The controller method is thinner, but it has a easy to follow flow of actions. You don't want to hide this in layers of abstractions.

Regarding the FormRequest and JsonResource classes, I think they hide logic you might want to control.
Both classes control the redirection in case of errors. Which is fine if that is the way you want errors to be handled. But as a beginner you have to be aware the classes aren't just a validator and transformer abstraction respectively.

For the database I'm becoming less and less a fan of the using an ORM. I think query languages are less prone to mistakes than doing it with an ORM abstraction layer. You also need to have two mental models in your head, the ORM model and the query language model.
For complex queries there are a lot of cases where raw SQL is necessary, so why not use raw SQL for the easy queries?
This doesn't exclude the use of models. It main difference is that the models aren't tied to a specific ORM.

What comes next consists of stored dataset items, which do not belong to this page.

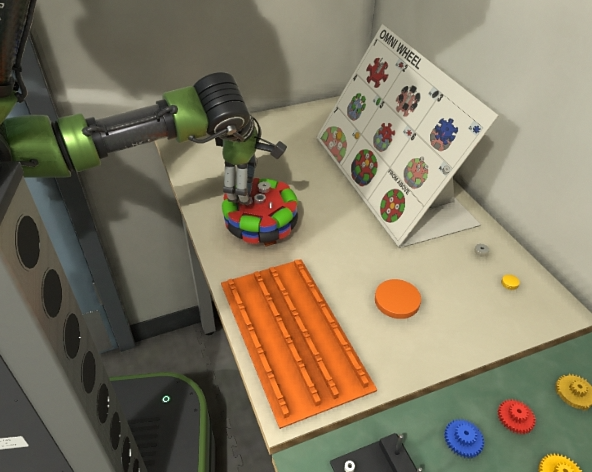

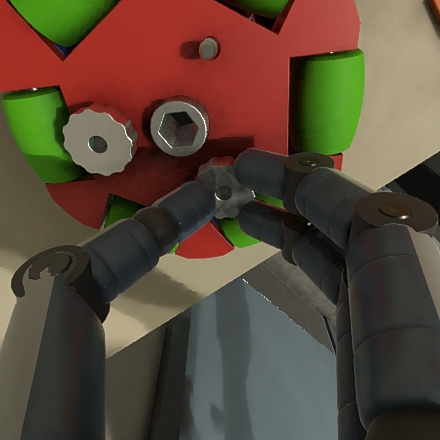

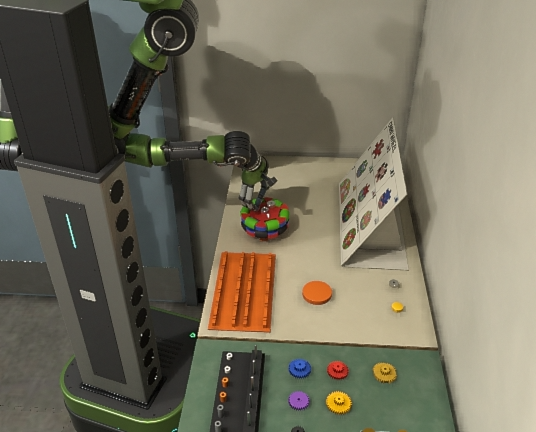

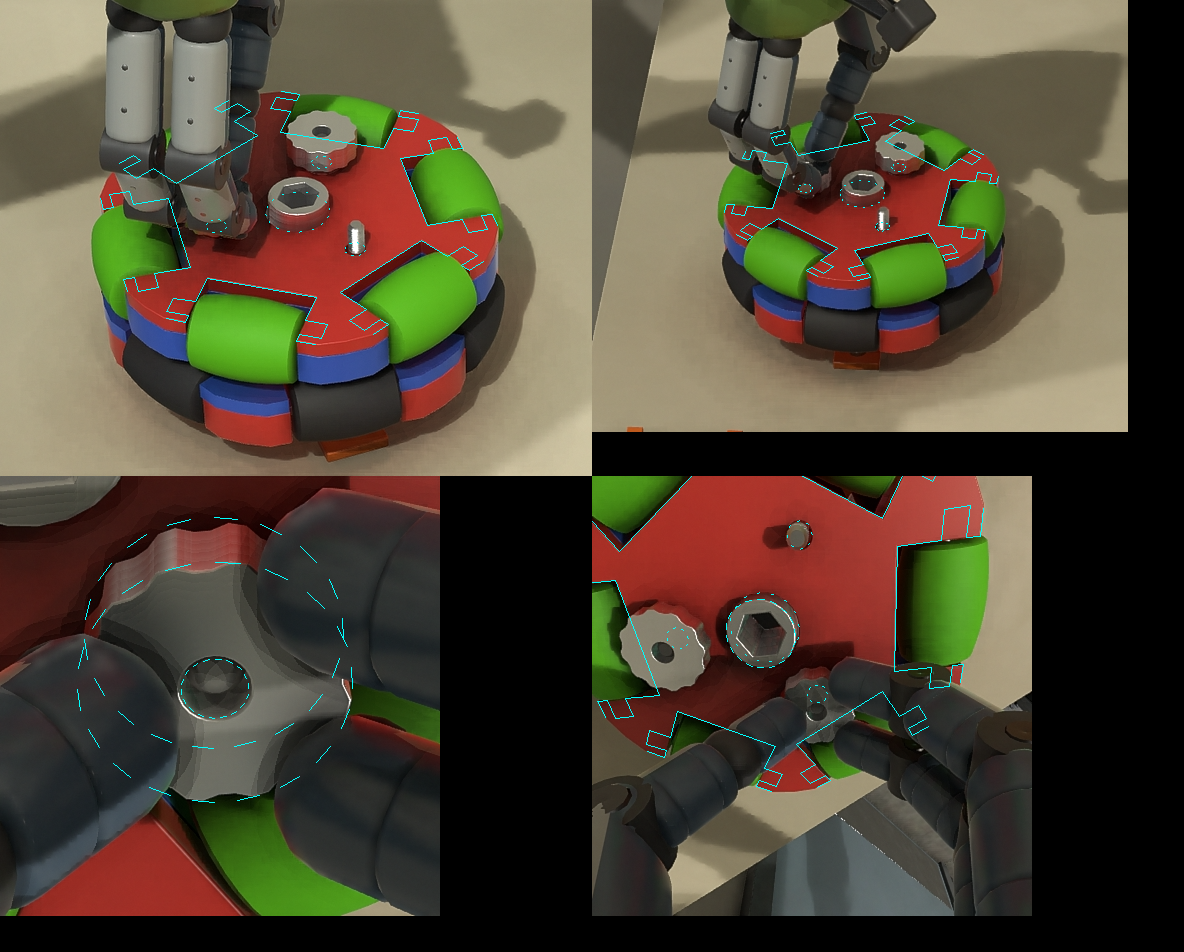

I think any solution you build should use both the power of PHP and design patterns provide. Don't blindly follow the code or design pattern examples, make it your own to come to the best code for the feature/problem in the specific application.

Collapse
 
kalam714 profile image
kalam714

Thank you for your thoughtful feedback . I appreciate your perspective and would like to address some of the points you've raised.

On Thin Controllers and Service Abstraction

You suggest that controllers don't always need to be thin and that moving code to service methods can sometimes create unnecessary abstraction. I understand your point that if the logic remains unchanged, the abstraction may add little value. However, I believe that separating concerns can lead to more maintainable and testable code. Here's an example of how I approach it:

public function store(Request $request, UserValidationService $validation, UserRepository $repository)
{
    $validationResult = $validation->create($request);

    if ($validationResult instanceof Error) {
        // Handle validation error
    }

    $storageResult = $repository->create($validationResult);

    if ($storageResult instanceof Error) {
        // Handle storage error
    }

    UserCreated::dispatch($storageResult);

    return redirect()->route('dashboard');
}

Enter fullscreen mode Exit fullscreen mode

In this approach, the controller delegates responsibilities to the service and repository layers, keeping the code organized and focused on its primary task.

On FormRequest and JsonResource Classes

You raise a valid concern about FormRequest and JsonResource classes potentially hiding logic that developers might want to control. While these classes offer convenience and consistency, I agree that it's important to understand their behavior, especially regarding automatic redirection on validation errors. Being aware of this behavior allows developers to make informed decisions about error handling in their applications.

On ORM vs. Raw SQL

Your preference for using raw SQL over ORM for certain queries is understandable. Raw SQL can offer more control and potentially better performance for complex queries. However, I believe that ORMs like Eloquent provide a balance between ease of use and flexibility. It's essential to choose the right tool for the task at hand, and in some cases, raw SQL may be the better option.

On Applying Design Patterns Thoughtfully

I wholeheartedly agree with your point about not blindly following design patterns. It's crucial to understand the problem at hand and apply design patterns where they add value. Custom solutions often lead to more efficient and maintainable code, as they are tailored to the specific needs of the application.

Thank you again for your insights. I believe that discussions like this contribute to the growth of the developer community, and I look forward to further exchanges of ideas.

Collapse
 
xwero profile image
david duymelinck

I don't mind that you use AI, but don't use my code as your example.